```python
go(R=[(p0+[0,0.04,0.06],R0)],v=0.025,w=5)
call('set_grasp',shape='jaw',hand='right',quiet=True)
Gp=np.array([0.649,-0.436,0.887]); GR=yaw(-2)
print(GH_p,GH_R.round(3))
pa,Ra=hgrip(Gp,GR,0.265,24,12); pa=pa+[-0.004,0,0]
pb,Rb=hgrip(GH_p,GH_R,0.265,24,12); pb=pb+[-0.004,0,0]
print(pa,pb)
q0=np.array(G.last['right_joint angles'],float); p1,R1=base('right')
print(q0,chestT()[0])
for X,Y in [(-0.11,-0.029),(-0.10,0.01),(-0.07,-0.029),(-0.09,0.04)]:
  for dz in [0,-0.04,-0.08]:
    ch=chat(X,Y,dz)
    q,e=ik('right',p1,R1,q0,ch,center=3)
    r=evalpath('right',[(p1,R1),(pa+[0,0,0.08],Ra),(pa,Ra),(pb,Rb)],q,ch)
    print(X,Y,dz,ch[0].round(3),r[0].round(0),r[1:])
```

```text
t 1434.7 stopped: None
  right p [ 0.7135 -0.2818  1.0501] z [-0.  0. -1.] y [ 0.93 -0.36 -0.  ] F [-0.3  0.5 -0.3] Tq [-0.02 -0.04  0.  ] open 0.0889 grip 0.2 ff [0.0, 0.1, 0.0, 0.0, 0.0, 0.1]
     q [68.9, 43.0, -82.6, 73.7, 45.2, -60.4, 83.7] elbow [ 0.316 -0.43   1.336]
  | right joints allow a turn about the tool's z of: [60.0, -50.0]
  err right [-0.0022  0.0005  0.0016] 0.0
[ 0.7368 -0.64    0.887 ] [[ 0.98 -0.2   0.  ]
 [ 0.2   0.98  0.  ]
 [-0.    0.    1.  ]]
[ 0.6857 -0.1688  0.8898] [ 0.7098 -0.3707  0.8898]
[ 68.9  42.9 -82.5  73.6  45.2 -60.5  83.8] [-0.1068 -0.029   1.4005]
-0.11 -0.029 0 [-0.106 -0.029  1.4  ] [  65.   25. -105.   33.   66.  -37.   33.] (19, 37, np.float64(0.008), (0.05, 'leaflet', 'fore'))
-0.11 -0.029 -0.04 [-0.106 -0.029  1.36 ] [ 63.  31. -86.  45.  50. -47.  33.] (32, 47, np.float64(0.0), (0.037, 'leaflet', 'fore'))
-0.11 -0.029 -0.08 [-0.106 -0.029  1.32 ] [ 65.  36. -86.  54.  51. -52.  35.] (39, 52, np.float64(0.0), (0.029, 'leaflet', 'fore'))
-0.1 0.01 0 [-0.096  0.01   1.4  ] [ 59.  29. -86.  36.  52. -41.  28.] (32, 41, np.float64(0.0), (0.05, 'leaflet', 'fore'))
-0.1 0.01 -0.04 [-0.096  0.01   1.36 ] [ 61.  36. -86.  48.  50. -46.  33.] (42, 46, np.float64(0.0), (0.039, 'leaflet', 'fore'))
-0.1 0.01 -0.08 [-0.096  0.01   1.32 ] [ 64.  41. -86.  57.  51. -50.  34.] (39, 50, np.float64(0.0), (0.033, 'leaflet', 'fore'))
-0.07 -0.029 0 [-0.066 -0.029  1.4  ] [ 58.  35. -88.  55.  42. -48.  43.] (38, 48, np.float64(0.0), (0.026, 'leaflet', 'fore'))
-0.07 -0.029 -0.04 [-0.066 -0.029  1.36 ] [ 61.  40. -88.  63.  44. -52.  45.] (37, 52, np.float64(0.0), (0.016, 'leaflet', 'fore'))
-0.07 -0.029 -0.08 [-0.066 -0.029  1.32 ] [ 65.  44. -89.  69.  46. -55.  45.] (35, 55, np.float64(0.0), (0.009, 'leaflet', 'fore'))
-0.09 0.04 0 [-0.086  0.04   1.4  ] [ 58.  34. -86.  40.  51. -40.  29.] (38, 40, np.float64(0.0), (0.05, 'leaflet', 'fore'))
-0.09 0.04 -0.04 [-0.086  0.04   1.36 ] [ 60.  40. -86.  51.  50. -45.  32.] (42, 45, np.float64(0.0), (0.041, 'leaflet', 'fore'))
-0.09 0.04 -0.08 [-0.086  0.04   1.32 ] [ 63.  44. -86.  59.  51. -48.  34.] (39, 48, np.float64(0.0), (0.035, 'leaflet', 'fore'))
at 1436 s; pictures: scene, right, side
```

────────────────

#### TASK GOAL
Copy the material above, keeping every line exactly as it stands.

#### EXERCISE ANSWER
```python
go(R=[(p0+[0,0.04,0.06],R0)],v=0.025,w=5)
call('set_grasp',shape='jaw',hand='right',quiet=True)
Gp=np.array([0.649,-0.436,0.887]); GR=yaw(-2)
print(GH_p,GH_R.round(3))
pa,Ra=hgrip(Gp,GR,0.265,24,12); pa=pa+[-0.004,0,0]
pb,Rb=hgrip(GH_p,GH_R,0.265,24,12); pb=pb+[-0.004,0,0]
print(pa,pb)
q0=np.array(G.last['right_joint angles'],float); p1,R1=base('right')
print(q0,chestT()[0])
for X,Y in [(-0.11,-0.029),(-0.10,0.01),(-0.07,-0.029),(-0.09,0.04)]:
  for dz in [0,-0.04,-0.08]:
    ch=chat(X,Y,dz)
    q,e=ik('right',p1,R1,q0,ch,center=3)
    r=evalpath('right',[(p1,R1),(pa+[0,0,0.08],Ra),(pa,Ra),(pb,Rb)],q,ch)
    print(X,Y,dz,ch[0].round(3),r[0].round(0),r[1:])
```

```text
t 1434.7 stopped: None
  right p [ 0.7135 -0.2818  1.0501] z [-0.  0. -1.] y [ 0.93 -0.36 -0.  ] F [-0.3  0.5 -0.3] Tq [-0.02 -0.04  0.  ] open 0.0889 grip 0.2 ff [0.0, 0.1, 0.0, 0.0, 0.0, 0.1]
     q [68.9, 43.0, -82.6, 73.7, 45.2, -60.4, 83.7] elbow [ 0.316 -0.43   1.336]
  | right joints allow a turn about the tool's z of: [60.0, -50.0]
  err right [-0.0022  0.0005  0.0016] 0.0
[ 0.7368 -0.64    0.887 ] [[ 0.98 -0.2   0.  ]
 [ 0.2   0.98  0.  ]
 [-0.    0.    1.  ]]
[ 0.6857 -0.1688  0.8898] [ 0.7098 -0.3707  0.8898]
[ 68.9  42.9 -82.5  73.6  45.2 -60.5  83.8] [-0.1068 -0.029   1.4005]
-0.11 -0.029 0 [-0.106 -0.029  1.4  ] [  65.   25. -105.   33.   66.  -37.   33.] (19, 37, np.float64(0.008), (0.05, 'leaflet', 'fore'))
-0.11 -0.029 -0.04 [-0.106 -0.029  1.36 ] [ 63.  31. -86.  45.  50. -47.  33.] (32, 47, np.float64(0.0), (0.037, 'leaflet', 'fore'))
-0.11 -0.029 -0.08 [-0.106 -0.029  1.32 ] [ 65.  36. -86.  54.  51. -52.  35.] (39, 52, np.float64(0.0), (0.029, 'leaflet', 'fore'))
-0.1 0.01 0 [-0.096  0.01   1.4  ] [ 59.  29. -86.  36.  52. -41.  28.] (32, 41, np.float64(0.0), (0.05, 'leaflet', 'fore'))
-0.1 0.01 -0.04 [-0.096  0.01   1.36 ] [ 61.  36. -86.  48.  50. -46.  33.] (42, 46, np.float64(0.0), (0.039, 'leaflet', 'fore'))
-0.1 0.01 -0.08 [-0.096  0.01   1.32 ] [ 64.  41. -86.  57.  51. -50.  34.] (39, 50, np.float64(0.0), (0.033, 'leaflet', 'fore'))
-0.07 -0.029 0 [-0.066 -0.029  1.4  ] [ 58.  35. -88.  55.  42. -48.  43.] (38, 48, np.float64(0.0), (0.026, 'leaflet', 'fore'))
-0.07 -0.029 -0.04 [-0.066 -0.029  1.36 ] [ 61.  40. -88.  63.  44. -52.  45.] (37, 52, np.float64(0.0), (0.016, 'leaflet', 'fore'))
-0.07 -0.029 -0.08 [-0.066 -0.029  1.32 ] [ 65.  44. -89.  69.  46. -55.  45.] (35, 55, np.float64(0.0), (0.009, 'leaflet', 'fore'))
-0.09 0.04 0 [-0.086  0.04   1.4  ] [ 58.  34. -86.  40.  51. -40.  29.] (38, 40, np.float64(0.0), (0.05, 'leaflet', 'fore'))
-0.09 0.04 -0.04 [-0.086  0.04   1.36 ] [ 60.  40. -86.  51.  50. -45.  32.] (42, 45, np.float64(0.0), (0.041, 'leaflet', 'fore'))
-0.09 0.04 -0.08 [-0.086  0.04   1.32 ] [ 63.  44. -86.  59.  51. -48.  34.] (39, 48, np.float64(0.0), (0.035, 'leaflet', 'fore'))
at 1436 s; pictures: scene, right, side
```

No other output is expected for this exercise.